Il tributo a Cesare
I capi dei giudei volevano concludere la lotta che durava da
molto tempo, tentarono ancora una volta di screditare Gesù
davanti al popolo in modo tale che perdesse quel favore popolare
che impediva loro di uccidere Gesù. Perciò questa volta i farisei
inviarono a Gesù alcuni loro discepoli, assieme a degli erodiani,
per proporgli in pubblico, in modo che la folla ascoltasse, una
particolare questione. La presenza degli erodiani faceva pensare
che si trattasse di una questione politica, di un argomento che
Gesù aveva sempre evitato. Gli inviati si avvicinarono pieni di
rispetto, come se non avessero nulla in comune con i precedenti
interlocutori e dissero a Gesù: "Maestro, sappiamo che sei veritiero
e insegni la via di Dio secondo verità e non hai soggezione di
nessuno perché non guardi in faccia ad alcuno. Dieci dunque il
tuo parere: È lecito o no pagare il tributo a Cesare?". Il tranello è
palese. Rispondendo no, Gesù avrebbe suscitato la reazione del-
l'autorità romana, tollerante su tutto ma non su questo. La
ribellione di Giuda il galileo avvenuta trenta anni prima era stata
provocata dal censimento romano connesso al pagamento del
tributo. Se Gesù avesse risposto che era lecito, si sarebbe attirato
l'odio del popolo, perché colui che si presentava come Messia
non avrebbe mai potuto dichiarare lecito riconoscere un’autorità
politica straniera e pagarle un tributo. Disse Gesù: "Ipocriti,
perché mi tentate? Mostratemi la moneta del tributo". Ed essi gli
presentarono un denaro. Egli domandò loro: "Di chi è questa im-
magine e l'iscrizione?". Gli risposero: "Di Cesare". Allora disse
loro: "Rendete dunque a Cesare quello che è di Cesare e a Dio
quello che è di Dio" . A queste parole rimasero sorpresi e, lasciato lo,
se ne andarono" (Matteo 22,18-22).
Fu mostrato a Gesù un denaro romano d'argento che serviva
da moneta corrente per il pagamento delle imposte ed era stato
coniato fuori dalla Palestina perché era di metallo prezioso e
recava impressa una effigie umana, mentre le monete coniate in
territorio giudaico erano solo di bronzo e non avevano alcuna
effigie umana secondo la legge giudaica.
La conclusione di Gesù era di una logica rigorosa. Per il fatto
che essi accettavano quella moneta e se ne servivano correntemente,
mostravano di accettare la sovranità di chi l'aveva battuta. E così
la questione politica era risolta senza che Gesù fosse entrato nel
campo politico, ma solo in virtù della risposta che la moneta era
di Cesare. La risposta di Gesù non è evasiva. Egli afferma la
giusta dipendenza da Dio e quindi la libertà di fronte allo stato.

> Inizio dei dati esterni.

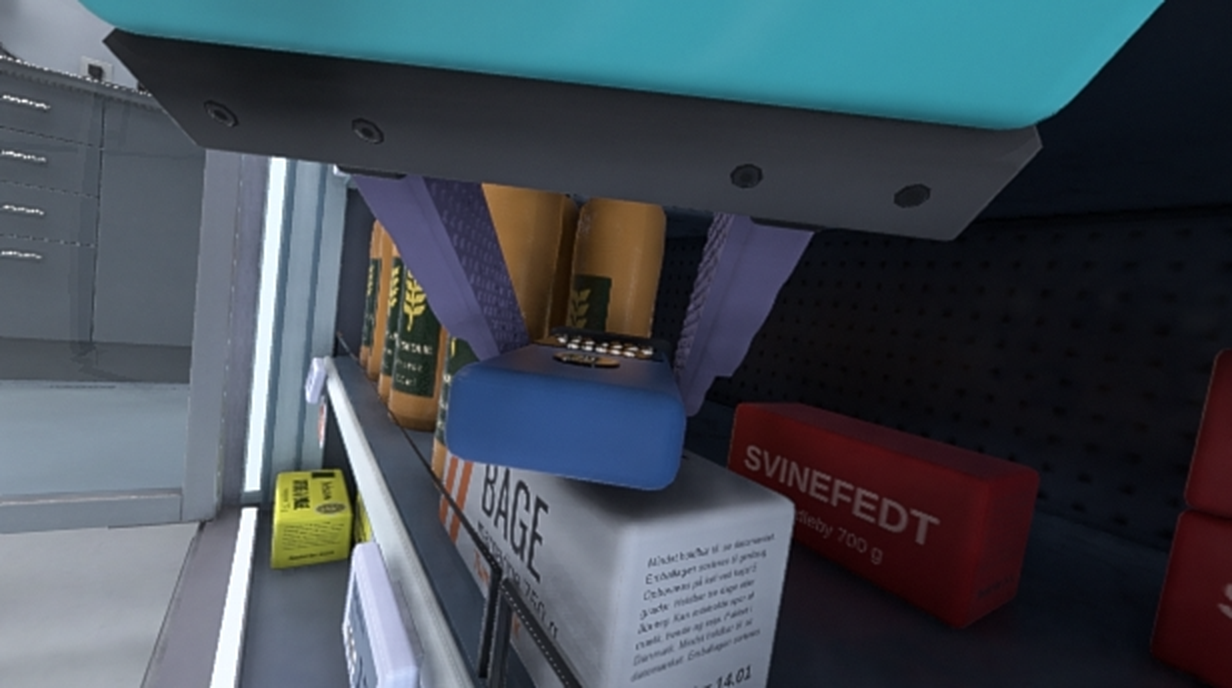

Gesù non mette Dio e Cesare sullo stesso piano e tanto meno
considera le due realtà come indipendenti. Egli afferma il primato
di Dio e quindi la libertà della coscienza. Ma il primato di Dio e
la libertà della coscienza non privano lo stato dei suoi diritti. In
un contesto religioso in cui l'affermazione del primato di Dio
rischia di privare la società della sua autonomia, occorre ricordare
il date a Cesare quel che è di Cesare. Invece, in una società in cui
lo stato è una realtà idolatrica, allora il date a Dio quel che è di
Dio, afferma la libertà di coscienza e il rifiuto di ogni idolatria.